José Carlos Jiménez celebrando el Corpus

Por su parte, José Carlos Jiménez es arcipreste de Moya y párroco de Mira, Cañada de Mira, Víllora, Narboreta, Garaballa y el Santuario de Nuestra Señora de a Tejeda, pueblos de la provincia de Cuenca y cuenta que en un primer lugar sintió temor porque “era una situación nueva, no sabíamos qué estaba pasando y me asusté por mi familia y sus trabajos porque además estaba lejos de ellos, por las personas mayores porque decían que les afectaba tanto”.

Este joven sacerdote comenta que fue dura la soledad, pero que en todo momento se ha sentido “querido, arropado, acompañado desde la distancia por toda la gente de Mira que se preocupaban por mí, me decían si necesitaba algo”.

“Para mí ha sido un tiempo de gracia, he visto la presencia del Señor y cómo se abría paso la fe en muchas personas que yo no había tenido la oportunidad de entablar una relación espiritual más profunda con ellos”, reconoce Jiménez quien añade que “el Señor se ha servido de esto para tocar muchos corazones y acercarse a ellos”.

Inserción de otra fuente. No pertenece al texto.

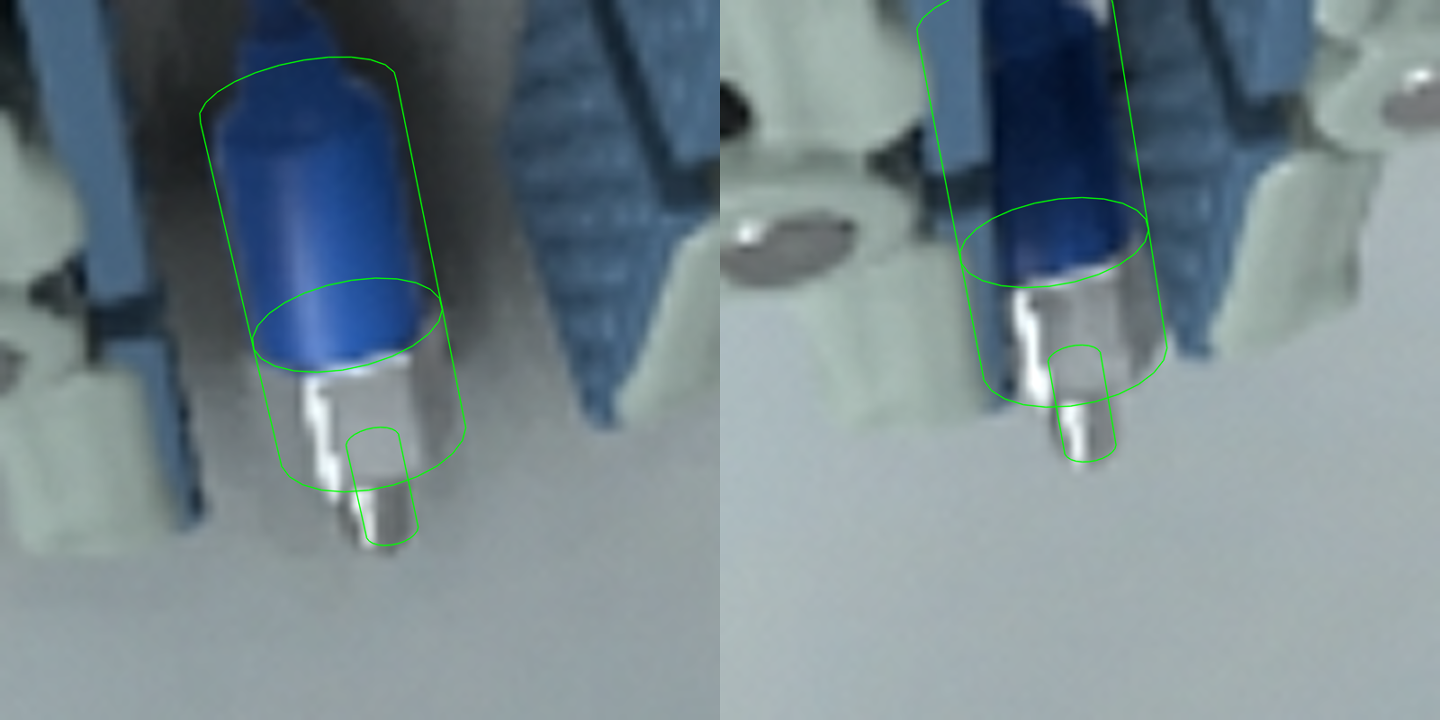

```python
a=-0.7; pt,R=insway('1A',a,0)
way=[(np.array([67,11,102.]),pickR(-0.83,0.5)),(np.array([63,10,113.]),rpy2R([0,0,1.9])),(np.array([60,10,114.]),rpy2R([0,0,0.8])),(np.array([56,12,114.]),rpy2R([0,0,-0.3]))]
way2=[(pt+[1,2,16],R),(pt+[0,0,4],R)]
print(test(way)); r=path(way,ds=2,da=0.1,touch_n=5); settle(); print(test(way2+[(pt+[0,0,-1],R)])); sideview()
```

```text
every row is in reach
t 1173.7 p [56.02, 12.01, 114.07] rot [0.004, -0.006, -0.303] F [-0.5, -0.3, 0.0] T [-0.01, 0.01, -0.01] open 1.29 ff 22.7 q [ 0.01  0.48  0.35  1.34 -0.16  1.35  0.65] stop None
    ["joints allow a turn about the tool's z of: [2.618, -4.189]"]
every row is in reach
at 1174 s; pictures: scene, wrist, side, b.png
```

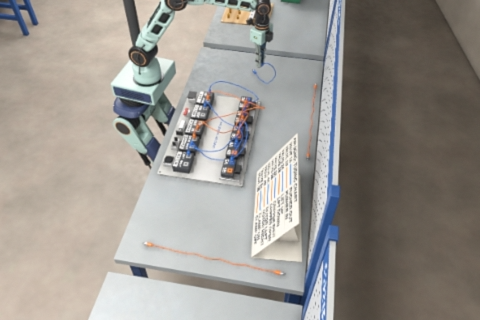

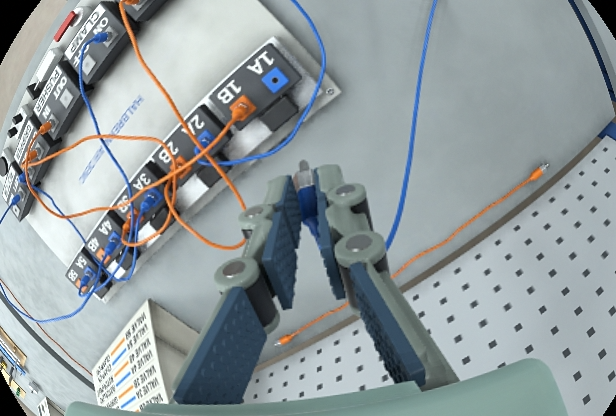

Aunque también asegura que los entierros que ha tenido han sido “difíciles, aunque no han sido por el coronavirus, sino muertes naturales y gente muy mayor, pero en el momento del cementerio y no poder tener una eucaristía… me he dado cuenta de cuánto bien hace la eucaristía a las personas”.

Los tres sacerdotes coinciden en que la Semana Santa ha sido “dura” por no poder vivirla y celebrarla como estamos acostumbrados, “ver las iglesias vacías, las calles vacías..”. Coinciden en que las redes sociales han sido de mucha ayuda en estos momentos y han servido para acercarse a sus fieles.

De nuevo la solidaridad es un punto fuerte que ha visto salir a la luz este cura durante la pandemia. “He estado pendiente de varias personas muy mayores en algunos pueblos de hacerles la compra, pero mucha gente ha hecho la compra para otros, les han llevado medicinas, han cosido mascarillas… ha sido increíble”, apostilla.

Jiménez manifiesta que este tiempo ha sido como “una moneda con dos caras: momentos de miedo, de dificultad, de temor, pero la otra cara eran momentos de gracia y de ver la presencia de Dios en medio de este dolor y este sinsentido”. “Creo que los sacerdotes nos hemos ‘autoalimentado’ del Señor de una forma extraordinaria”.